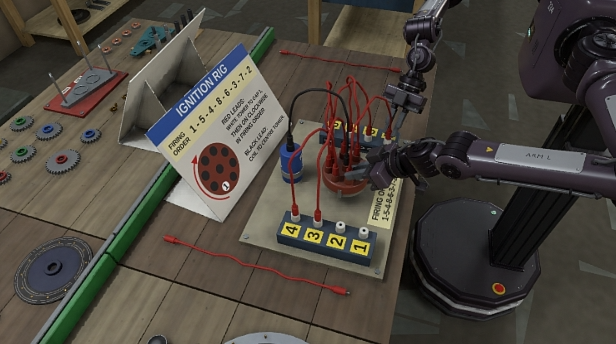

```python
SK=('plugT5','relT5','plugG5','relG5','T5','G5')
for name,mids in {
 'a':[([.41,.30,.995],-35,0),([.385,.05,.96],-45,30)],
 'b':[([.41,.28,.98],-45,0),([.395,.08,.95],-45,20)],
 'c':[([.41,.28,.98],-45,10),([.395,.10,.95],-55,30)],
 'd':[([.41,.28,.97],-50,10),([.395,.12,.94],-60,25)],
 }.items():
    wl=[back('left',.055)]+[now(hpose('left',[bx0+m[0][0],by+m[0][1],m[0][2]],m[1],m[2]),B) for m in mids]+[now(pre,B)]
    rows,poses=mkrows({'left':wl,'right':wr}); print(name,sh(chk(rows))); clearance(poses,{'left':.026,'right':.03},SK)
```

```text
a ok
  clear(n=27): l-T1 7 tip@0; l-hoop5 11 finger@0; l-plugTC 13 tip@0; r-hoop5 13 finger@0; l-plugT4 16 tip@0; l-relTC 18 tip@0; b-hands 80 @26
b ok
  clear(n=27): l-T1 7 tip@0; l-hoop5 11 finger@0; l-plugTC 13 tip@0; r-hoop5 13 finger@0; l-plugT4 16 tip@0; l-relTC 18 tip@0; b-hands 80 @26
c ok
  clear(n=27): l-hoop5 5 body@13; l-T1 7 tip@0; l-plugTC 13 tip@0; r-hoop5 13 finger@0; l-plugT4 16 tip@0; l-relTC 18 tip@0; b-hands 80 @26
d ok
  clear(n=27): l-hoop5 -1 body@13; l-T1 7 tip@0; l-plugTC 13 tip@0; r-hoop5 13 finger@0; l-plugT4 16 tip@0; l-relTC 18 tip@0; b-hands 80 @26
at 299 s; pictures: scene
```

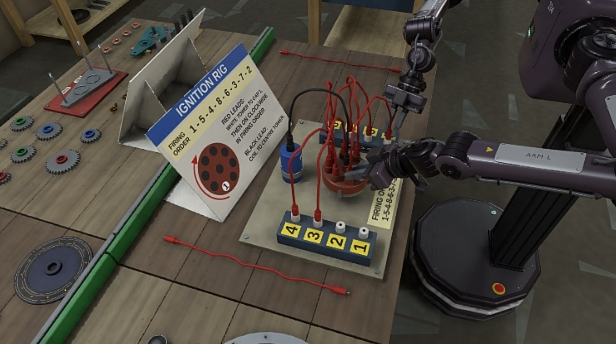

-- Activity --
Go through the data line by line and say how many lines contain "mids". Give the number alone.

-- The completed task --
2